Starmer has turned Labour into a one-man show

It is often suggested by political observers, more in hope than in expectation, that if a challenge to Keir Starmer’s leadership were to emerge this side of a general election, it would come from his deputy, Angela Rayner.

She has some cause, after all, to feel that she is not valued by her boss: he has tried in the past to demote her and has conducted at least two reshuffles without informing her in advance. Even Tom Watson was kept more abreast of what Jeremy Corbyn was doing (most of the time) and theirs was one of the most dysfunctional political relationships since the one before it.

Unfortunately for any ambitions Rayner might have harboured, yesterday’s outing at Prime Minister’s Questions, where she was deputising for Starmer in the absence of the prime minister abroad, will not have increased the chances of securing enough nominations to mount a challenge, even if that was her intention. She has received a decent press in recent years for her plain-speaking, working class approach, delivered in her trademark, no nonsense, northern fashion. The London-based media especially loves this sort of thing and imagines that highlighting this approach somehow burnishes its progressive credentials, when in fact it merely exposes its failure to give due attention to the many capable women MPs with northern accents who have been doing a fine, though less high profile, job for years.

Yesterday was not Rayner’s finest moment, and it wasn’t entirely her fault. Despite expectations, she entirely misjudged the mood, seeking to win advantage on the subjects of Partygate (again), Saudi Arabia, renewables, the peerage for Evgeny Lebedev, and even the case of Nazanin Zaghari-Ratcliffe, released from Iranian captivity yesterday, an event that so overjoyed the nation that any sensible politician would have been most wary of seeking to win party political points over it. But that’s what Rayner sought to do, reminding everyone of Johnson’s unfortunate comments in 2017 that may have encouraged Iran to hold onto her for longer.

It was an unnecessary jibe which just felt out of place in a Commons that felt ready to celebrate the release with the rest of the country. Voters like to hear politicians uniting behind a single cause; they even enjoy hearing opposition MPs praising government ministers when they get something right (that enjoyment perhaps being all the more appreciated because of its rarity). But to do so would have meant conceding that not everything Johnson’s government does is intrinsically evil, so Rayner ruled that out.

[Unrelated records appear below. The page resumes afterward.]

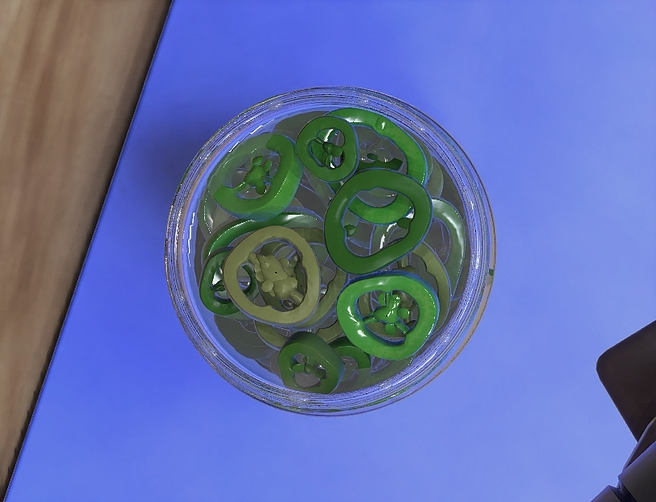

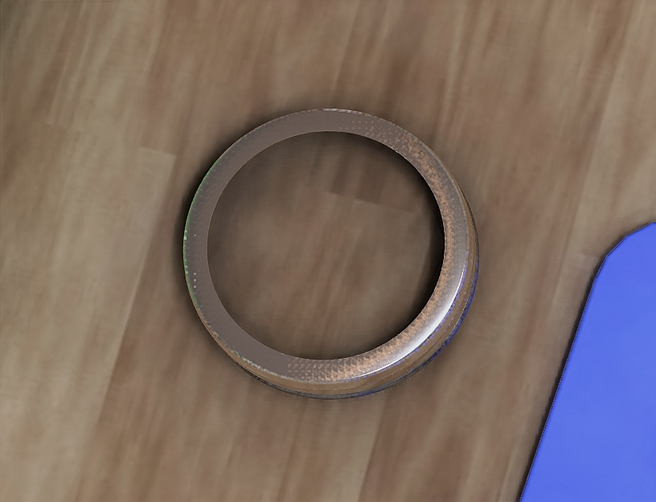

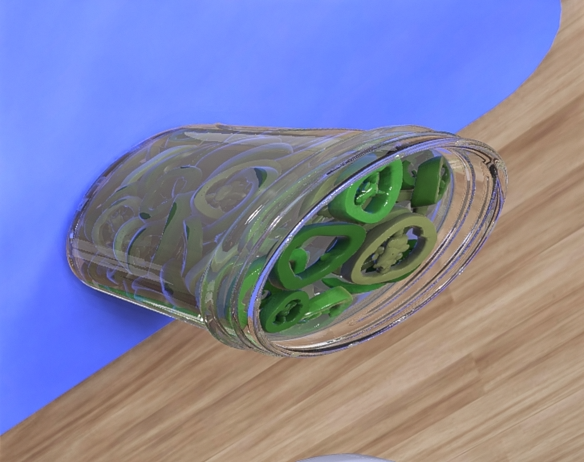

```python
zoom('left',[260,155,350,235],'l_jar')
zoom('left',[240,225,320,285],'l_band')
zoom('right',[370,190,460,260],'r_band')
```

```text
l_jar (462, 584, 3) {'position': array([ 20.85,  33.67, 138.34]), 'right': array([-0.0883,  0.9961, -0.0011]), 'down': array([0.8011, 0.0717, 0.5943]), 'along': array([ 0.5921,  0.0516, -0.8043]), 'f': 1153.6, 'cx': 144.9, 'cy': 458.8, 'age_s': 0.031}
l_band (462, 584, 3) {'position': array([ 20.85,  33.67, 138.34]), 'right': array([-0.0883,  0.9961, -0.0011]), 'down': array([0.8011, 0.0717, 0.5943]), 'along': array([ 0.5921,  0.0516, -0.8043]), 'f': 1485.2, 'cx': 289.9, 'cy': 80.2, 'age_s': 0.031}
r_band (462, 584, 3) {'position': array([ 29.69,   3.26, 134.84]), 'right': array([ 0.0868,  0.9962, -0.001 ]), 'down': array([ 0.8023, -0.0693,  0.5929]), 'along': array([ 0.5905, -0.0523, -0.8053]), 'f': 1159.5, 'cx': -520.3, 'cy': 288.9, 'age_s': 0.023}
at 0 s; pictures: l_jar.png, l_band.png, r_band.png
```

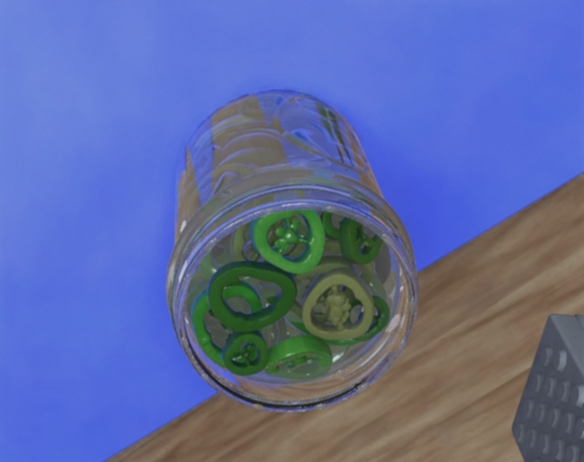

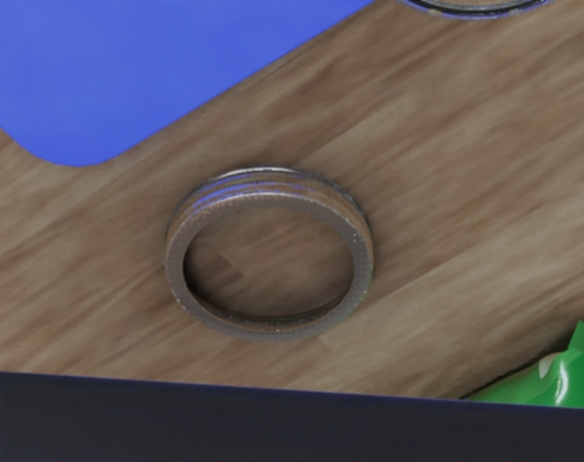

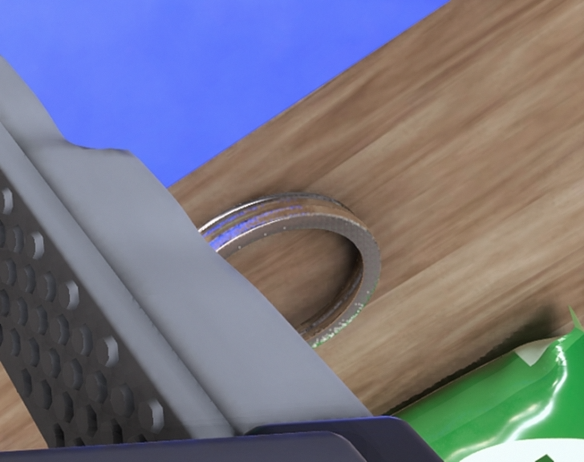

In 1994, when he made his debut as Leader of the Opposition at the despatch box, Tony Blair’s very first words to the then prime minister, John Major, were in praise of the government’s efforts to secure peace in Northern Ireland. No one thought that the Labour leader was letting anyone off the hook by making common cause with the government.

Rayner’s caution, her profound reluctance to accept that occasionally the Government does stuff in exactly the same way that a Labour government would do it, speaks to her, and her front bench colleagues’, innate insecurity about the electorate’s view of them. A more confident opposition would have no fear of praising their opposite numbers when they get things right, as Liz Truss has done over Zaghari-Ratcliffe, and as Johnson and his defence secretary, Ben Wallace, have over Ukraine.

Since the unexpected (and recently shrinking) polling lead that Partygate gave Labour at the end of last year, its front benchers have been desperately trying to maintain it by steadfastly refusing to allow the Government credit for anything at all. When it looked like Boris Johnson’s solidarity with Ukraine and his robust response to Russian belligerence was in danger of going down well internationally – especially among Ukrainians themselves – Labour tried to make the most of the government’s cack-handed and sluggish response to the refugee crisis provoked by the war, seeking to give the entirely erroneous impression that accommodating displaced Ukrainians 1500 miles away from their homeland was more important than supplying the Ukrainian military with state-of-the art weapons with which to defend themselves.

Labour MPs got a reminder yesterday that Rayner is far from being the great hope that some on the Left have imagined her to be. It turns out that in Starmer’s absence, there really isn’t any obvious contender who can take on the Government any more valiantly or thoughtfully than he does himself. This is good news for the Labour leader, although, to be fair, there never was any serious prospect of the necessary one fifth of Labour MPs needed to provoke a pre-election leadership contest nominating her anyway.

Instead of fretting about the nightmare scenario in which the Ukraine crisis allows Boris Johnson to recover his polling magic and lead his party to another general election victory, Labour needs to substitute oppositionalism for judgment, something that Starmer promised in his very first comments as Labour leader in April 2020. He has shown himself capable of setting such an example, but few of his front benchers have been able to follow it.

And his deputy certainly can’t. Or won’t.

Labour looks like a one-man show right now. Starmer needs to take full advantage of that.